Николай Лесков - Обойденные
- Все равно, как ни живи,- все скучно,- говаривал он себе, когда нестройность жизни напоминала ему о себе утомлением, расстройством нервной системы, или неудачей догнать бесполезно потерянное время в работе.
Теперь он не мог надивиться, как в былое время у него недоставало досуга написать в неделю двух довольно коротких корреспонденций, когда нынче он свободно вел порученный ему целый отдел газеты и на все это не требовалось ни одной бессонной ночи. Нестор Игнатьевич не только успевал кончить все к шести часам вечера, когда к нему приходил рассыльный из редакции, но даже и из этого времени у него почти всегда оставалось несколько свободных часов, которые он мог употребить по своему произволу.

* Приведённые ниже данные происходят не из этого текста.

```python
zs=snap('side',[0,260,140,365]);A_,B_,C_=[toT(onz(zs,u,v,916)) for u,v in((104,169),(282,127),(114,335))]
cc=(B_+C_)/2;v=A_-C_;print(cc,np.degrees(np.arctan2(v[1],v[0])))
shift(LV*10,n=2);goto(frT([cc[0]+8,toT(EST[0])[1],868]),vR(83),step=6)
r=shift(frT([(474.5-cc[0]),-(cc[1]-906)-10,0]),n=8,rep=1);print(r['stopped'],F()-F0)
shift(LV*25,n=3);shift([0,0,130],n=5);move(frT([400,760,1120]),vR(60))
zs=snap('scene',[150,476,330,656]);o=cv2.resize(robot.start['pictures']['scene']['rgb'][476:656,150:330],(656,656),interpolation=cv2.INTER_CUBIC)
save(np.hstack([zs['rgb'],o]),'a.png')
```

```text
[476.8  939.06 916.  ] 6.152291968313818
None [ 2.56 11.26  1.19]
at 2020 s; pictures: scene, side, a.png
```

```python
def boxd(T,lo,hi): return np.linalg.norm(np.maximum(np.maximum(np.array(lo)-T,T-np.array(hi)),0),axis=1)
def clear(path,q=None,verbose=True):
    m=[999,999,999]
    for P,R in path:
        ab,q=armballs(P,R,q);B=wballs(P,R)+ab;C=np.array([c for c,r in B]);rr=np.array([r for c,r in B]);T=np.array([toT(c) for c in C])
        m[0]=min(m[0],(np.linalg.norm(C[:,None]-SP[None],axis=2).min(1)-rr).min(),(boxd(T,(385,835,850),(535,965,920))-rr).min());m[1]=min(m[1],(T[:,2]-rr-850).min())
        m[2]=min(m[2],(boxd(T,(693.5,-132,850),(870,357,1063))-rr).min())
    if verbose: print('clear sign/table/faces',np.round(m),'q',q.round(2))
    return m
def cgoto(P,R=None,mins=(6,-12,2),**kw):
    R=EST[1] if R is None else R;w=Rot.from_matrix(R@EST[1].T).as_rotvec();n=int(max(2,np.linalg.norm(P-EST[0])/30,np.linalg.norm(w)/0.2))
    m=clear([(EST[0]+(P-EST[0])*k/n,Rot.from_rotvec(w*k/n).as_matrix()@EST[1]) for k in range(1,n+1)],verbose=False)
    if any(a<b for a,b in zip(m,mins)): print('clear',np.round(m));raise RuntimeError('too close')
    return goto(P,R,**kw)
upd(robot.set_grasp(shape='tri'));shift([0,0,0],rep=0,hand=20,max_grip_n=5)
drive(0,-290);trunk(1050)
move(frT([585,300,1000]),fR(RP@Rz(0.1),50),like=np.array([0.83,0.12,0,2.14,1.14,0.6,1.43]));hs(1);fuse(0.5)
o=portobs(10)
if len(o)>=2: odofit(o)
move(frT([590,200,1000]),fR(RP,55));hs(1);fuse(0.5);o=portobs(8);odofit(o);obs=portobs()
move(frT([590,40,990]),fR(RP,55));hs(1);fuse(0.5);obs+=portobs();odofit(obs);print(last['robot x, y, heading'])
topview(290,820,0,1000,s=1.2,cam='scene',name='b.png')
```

С шести часов он обыкновенно сидел в столовой и что-нибудь читал своим хозяйкам. Анна Михайловна любила чтение, хотя в последнее время за хлопотами и недосугами читала далеко меньше, чем Дора. Эта перечитала бог знает сколько и, обладая неимоверной памятью, обо всем имела собственное, иногда не совсем верное, но всегда вполне независимое мнение.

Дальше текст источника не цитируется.